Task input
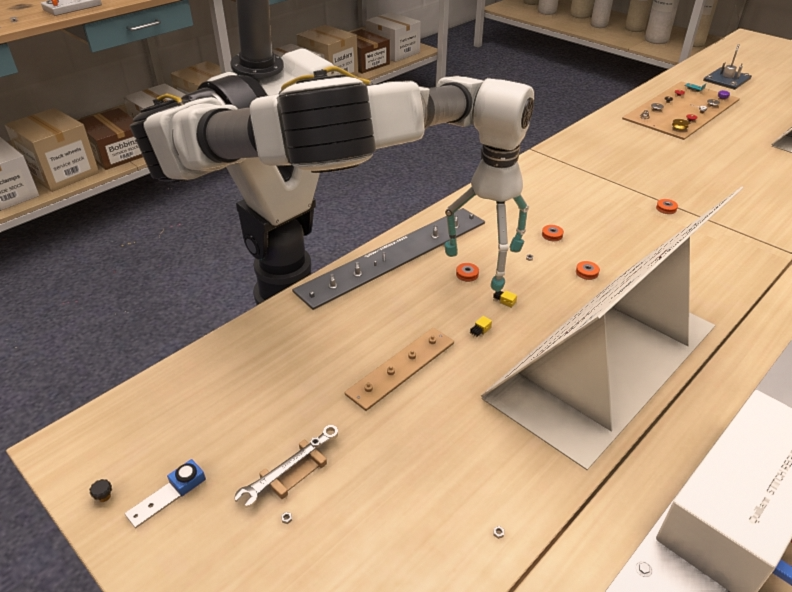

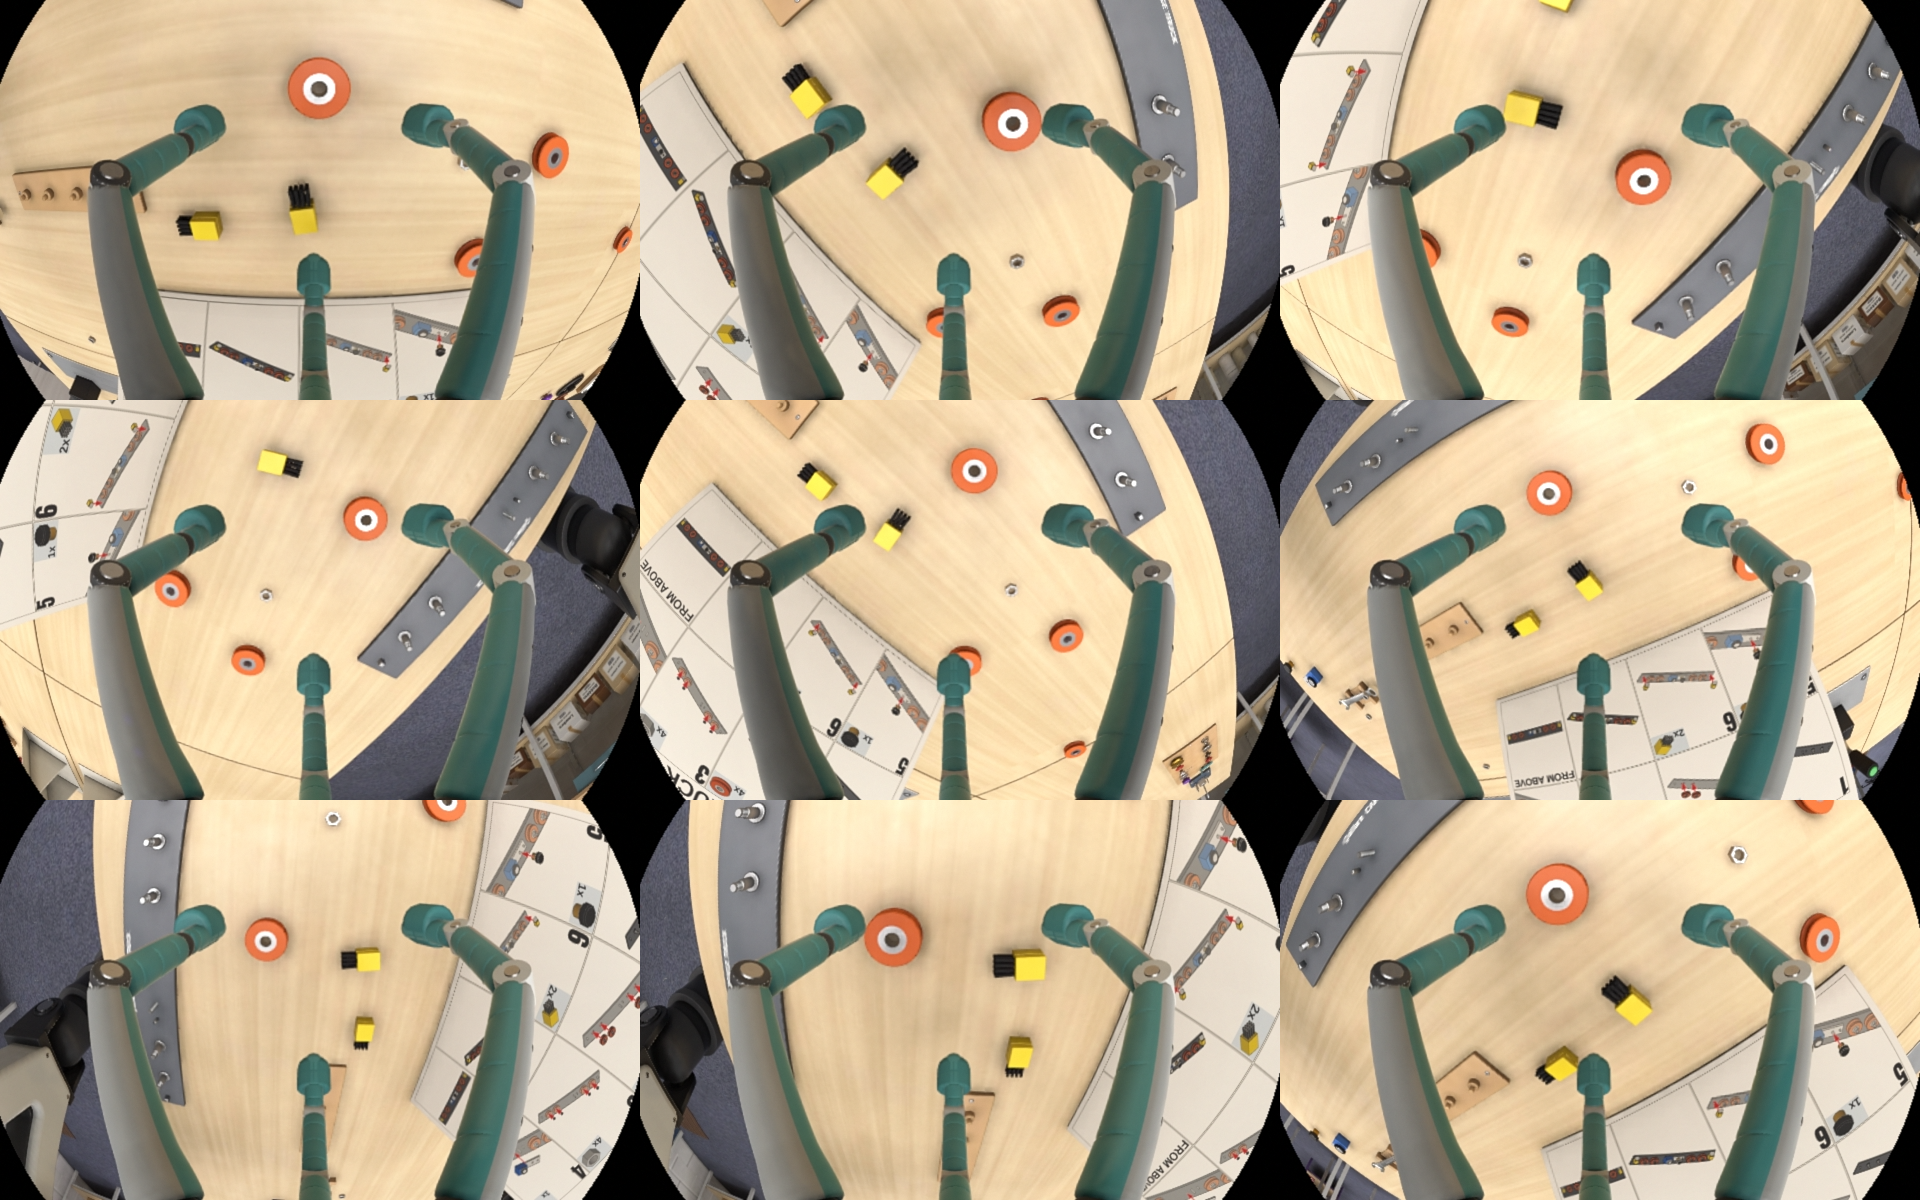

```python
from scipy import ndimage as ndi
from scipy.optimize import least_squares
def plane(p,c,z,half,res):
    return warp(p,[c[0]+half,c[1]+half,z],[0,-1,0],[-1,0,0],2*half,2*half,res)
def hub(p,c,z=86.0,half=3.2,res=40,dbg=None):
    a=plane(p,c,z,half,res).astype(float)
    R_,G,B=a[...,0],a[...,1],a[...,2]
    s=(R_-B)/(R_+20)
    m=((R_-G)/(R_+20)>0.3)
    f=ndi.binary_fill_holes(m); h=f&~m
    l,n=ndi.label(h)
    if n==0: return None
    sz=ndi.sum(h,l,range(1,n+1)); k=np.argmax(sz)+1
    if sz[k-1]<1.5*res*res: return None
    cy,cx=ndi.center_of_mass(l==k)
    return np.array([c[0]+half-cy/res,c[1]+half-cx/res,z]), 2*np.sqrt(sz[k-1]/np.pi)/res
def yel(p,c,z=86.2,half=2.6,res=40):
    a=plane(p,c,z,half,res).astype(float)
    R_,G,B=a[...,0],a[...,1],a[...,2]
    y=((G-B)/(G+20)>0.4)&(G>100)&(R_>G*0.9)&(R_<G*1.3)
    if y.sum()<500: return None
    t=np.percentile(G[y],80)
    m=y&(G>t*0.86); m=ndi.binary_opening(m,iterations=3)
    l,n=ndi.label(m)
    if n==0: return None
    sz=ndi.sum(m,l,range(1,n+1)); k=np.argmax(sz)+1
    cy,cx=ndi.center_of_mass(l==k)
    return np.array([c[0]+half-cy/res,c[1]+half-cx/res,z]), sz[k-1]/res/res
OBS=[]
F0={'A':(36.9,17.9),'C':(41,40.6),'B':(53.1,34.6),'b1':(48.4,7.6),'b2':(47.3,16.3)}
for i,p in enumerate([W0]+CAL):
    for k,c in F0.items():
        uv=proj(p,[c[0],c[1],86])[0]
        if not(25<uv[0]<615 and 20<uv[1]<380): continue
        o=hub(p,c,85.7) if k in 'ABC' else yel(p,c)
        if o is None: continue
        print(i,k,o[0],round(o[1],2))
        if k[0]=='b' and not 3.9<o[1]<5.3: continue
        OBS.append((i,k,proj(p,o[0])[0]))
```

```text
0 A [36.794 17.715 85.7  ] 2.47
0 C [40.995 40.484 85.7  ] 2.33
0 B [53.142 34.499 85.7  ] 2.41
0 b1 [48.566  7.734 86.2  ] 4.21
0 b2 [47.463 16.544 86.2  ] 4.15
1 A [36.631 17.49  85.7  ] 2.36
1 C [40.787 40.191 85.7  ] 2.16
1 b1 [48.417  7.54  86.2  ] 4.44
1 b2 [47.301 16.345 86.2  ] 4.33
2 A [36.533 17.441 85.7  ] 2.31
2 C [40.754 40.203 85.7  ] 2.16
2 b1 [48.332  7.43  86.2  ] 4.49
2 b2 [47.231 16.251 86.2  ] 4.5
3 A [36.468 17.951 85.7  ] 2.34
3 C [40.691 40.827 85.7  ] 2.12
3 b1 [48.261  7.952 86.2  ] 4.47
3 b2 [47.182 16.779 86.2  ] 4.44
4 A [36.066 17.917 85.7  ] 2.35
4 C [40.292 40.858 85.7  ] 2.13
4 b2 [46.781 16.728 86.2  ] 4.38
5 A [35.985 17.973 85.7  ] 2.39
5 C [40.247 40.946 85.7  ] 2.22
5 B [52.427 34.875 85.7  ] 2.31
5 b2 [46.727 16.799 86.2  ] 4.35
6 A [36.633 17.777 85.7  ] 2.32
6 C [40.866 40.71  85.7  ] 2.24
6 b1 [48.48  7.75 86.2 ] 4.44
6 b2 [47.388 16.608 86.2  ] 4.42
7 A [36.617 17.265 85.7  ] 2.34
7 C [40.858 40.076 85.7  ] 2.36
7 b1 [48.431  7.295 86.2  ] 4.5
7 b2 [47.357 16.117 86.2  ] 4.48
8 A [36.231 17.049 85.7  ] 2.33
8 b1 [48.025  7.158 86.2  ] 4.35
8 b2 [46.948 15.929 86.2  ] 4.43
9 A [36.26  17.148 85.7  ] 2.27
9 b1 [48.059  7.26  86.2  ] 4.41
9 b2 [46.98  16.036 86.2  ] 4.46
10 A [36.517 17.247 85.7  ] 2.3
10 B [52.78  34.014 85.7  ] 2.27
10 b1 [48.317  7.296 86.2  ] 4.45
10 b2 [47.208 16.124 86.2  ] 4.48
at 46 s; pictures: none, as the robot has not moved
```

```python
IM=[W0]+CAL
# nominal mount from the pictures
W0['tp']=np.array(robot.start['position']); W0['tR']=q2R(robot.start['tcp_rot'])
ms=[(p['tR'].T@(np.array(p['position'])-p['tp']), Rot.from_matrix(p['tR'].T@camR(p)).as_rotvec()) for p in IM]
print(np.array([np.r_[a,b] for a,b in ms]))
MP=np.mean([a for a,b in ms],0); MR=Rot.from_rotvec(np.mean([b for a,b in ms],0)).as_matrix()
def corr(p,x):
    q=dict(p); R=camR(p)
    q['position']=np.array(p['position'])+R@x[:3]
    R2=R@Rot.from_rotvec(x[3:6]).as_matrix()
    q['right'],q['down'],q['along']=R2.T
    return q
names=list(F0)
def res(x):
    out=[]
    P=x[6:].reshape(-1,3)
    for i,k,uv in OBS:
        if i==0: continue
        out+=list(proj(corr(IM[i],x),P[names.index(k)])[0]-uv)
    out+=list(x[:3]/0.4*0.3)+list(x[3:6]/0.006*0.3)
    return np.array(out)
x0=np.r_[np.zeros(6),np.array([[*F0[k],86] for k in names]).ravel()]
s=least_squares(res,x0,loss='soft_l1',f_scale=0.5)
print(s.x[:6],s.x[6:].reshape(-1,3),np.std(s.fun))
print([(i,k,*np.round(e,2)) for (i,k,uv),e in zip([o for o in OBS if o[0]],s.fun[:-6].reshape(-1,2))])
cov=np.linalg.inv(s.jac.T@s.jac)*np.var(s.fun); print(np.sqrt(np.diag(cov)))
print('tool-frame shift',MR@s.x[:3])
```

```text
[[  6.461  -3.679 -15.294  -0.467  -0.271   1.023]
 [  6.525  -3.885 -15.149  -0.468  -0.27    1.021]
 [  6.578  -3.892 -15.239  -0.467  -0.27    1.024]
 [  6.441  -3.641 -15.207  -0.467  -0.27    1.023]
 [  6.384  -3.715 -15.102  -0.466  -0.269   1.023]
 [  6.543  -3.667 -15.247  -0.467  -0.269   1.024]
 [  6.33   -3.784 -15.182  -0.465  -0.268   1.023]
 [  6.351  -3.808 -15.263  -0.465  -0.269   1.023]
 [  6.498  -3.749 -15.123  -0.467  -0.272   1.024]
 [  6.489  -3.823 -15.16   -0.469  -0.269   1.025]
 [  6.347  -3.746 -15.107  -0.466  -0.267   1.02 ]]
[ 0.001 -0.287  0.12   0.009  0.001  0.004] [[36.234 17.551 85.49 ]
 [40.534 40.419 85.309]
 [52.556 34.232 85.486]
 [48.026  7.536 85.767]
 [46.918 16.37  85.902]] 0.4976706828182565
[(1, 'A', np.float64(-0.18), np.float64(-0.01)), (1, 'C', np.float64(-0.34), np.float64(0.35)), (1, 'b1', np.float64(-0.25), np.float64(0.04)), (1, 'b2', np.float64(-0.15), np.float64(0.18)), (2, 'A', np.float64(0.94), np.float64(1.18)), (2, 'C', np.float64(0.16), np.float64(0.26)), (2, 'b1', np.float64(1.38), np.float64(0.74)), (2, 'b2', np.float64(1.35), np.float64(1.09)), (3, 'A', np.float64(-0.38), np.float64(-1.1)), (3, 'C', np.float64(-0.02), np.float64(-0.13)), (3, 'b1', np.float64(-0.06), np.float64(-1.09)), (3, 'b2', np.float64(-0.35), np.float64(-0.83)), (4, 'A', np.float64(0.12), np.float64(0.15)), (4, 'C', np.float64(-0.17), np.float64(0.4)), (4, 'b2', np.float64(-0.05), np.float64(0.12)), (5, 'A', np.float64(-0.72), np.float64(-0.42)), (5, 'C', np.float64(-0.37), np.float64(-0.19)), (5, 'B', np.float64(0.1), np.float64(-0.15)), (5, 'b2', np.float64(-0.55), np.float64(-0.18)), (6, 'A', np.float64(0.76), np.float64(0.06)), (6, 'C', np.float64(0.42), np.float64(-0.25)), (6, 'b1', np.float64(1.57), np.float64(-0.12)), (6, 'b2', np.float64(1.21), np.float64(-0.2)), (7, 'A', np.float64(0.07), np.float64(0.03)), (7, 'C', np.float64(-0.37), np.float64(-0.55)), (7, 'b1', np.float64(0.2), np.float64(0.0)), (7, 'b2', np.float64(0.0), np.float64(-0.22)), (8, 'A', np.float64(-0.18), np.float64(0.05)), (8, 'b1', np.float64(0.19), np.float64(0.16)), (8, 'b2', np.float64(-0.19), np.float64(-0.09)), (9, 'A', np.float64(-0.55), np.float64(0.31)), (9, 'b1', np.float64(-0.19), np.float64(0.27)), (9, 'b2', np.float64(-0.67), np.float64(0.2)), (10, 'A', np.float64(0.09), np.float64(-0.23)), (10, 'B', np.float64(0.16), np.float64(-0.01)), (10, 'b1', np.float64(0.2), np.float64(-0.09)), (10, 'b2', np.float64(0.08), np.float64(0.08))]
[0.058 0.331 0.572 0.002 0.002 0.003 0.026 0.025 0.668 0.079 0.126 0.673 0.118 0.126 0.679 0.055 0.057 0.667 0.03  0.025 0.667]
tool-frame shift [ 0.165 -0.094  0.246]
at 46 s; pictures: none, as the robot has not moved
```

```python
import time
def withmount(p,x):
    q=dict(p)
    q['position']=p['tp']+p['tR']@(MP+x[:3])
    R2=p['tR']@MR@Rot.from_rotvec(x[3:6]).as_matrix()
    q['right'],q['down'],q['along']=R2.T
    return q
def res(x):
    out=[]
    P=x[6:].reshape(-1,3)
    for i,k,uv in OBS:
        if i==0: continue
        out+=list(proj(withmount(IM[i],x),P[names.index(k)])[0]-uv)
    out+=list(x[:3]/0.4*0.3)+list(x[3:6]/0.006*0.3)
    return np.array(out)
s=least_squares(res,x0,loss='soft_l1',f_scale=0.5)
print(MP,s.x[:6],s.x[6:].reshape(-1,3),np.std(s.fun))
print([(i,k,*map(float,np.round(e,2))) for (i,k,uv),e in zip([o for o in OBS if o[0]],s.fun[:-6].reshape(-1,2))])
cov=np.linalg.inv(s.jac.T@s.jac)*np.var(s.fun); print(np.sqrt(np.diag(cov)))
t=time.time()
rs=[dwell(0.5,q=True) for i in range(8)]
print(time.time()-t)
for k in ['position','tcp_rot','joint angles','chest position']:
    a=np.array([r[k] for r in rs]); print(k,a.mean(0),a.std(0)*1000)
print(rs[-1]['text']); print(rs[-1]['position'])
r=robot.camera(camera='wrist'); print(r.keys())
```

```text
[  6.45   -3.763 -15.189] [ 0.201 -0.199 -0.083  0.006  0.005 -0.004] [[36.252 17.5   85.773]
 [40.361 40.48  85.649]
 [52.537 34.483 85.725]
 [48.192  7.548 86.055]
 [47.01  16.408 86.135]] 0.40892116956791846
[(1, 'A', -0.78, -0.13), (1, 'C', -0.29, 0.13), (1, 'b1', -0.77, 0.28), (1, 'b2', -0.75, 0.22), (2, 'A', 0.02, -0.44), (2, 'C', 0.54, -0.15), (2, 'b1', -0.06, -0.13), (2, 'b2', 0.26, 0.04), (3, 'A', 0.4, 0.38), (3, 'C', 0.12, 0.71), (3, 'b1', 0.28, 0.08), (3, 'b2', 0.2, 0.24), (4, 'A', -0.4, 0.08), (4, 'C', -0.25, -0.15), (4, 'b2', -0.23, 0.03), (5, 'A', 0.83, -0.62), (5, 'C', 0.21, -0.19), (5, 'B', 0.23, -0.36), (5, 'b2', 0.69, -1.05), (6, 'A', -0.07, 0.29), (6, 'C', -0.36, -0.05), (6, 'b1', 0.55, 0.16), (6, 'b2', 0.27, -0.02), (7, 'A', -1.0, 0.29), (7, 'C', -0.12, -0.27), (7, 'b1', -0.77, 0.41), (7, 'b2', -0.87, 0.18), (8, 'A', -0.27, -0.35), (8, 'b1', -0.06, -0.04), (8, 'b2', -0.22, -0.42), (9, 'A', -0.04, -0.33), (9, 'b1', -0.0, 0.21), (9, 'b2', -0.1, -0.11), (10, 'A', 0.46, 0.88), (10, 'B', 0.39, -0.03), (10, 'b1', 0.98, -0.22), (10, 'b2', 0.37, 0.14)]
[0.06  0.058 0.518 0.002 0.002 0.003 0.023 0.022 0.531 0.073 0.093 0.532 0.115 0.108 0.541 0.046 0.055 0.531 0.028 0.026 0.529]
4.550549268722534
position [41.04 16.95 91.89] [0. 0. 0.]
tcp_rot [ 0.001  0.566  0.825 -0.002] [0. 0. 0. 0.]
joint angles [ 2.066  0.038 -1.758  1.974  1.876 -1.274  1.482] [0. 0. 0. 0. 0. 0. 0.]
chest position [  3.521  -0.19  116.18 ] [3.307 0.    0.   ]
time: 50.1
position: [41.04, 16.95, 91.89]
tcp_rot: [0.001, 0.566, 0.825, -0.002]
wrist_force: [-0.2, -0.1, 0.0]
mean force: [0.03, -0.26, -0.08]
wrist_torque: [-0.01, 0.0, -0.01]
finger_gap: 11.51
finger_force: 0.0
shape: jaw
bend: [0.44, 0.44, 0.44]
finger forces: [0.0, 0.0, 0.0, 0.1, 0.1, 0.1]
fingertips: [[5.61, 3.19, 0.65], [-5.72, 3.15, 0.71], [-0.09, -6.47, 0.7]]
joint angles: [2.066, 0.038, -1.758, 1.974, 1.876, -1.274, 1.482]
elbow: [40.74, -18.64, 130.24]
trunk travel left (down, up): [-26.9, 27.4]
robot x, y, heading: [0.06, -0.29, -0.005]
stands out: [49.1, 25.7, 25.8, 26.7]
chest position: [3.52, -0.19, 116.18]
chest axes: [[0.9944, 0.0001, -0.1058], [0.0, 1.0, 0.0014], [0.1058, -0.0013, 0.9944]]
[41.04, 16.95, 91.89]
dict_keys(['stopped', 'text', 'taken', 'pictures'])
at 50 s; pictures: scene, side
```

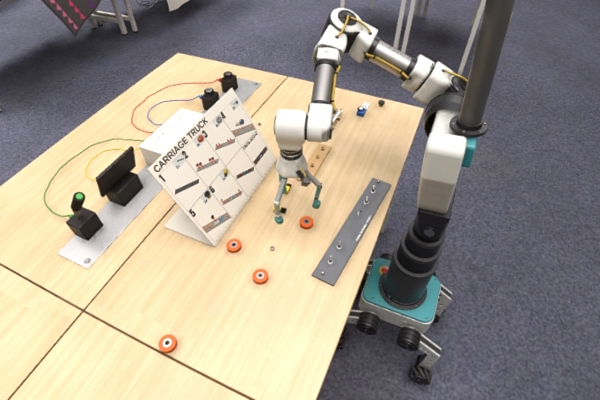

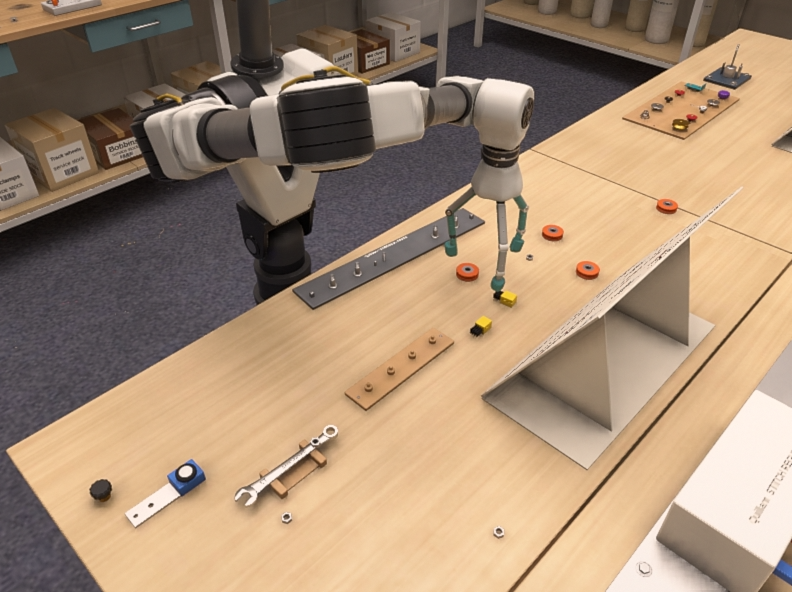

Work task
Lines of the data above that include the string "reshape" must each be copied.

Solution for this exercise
    P=x[6:].reshape(-1,3)
print(s.x[:6],s.x[6:].reshape(-1,3),np.std(s.fun))
print([(i,k,*np.round(e,2)) for (i,k,uv),e in zip([o for o in OBS if o[0]],s.fun[:-6].reshape(-1,2))])
    P=x[6:].reshape(-1,3)
print(MP,s.x[:6],s.x[6:].reshape(-1,3),np.std(s.fun))
print([(i,k,*map(float,np.round(e,2))) for (i,k,uv),e in zip([o for o in OBS if o[0]],s.fun[:-6].reshape(-1,2))])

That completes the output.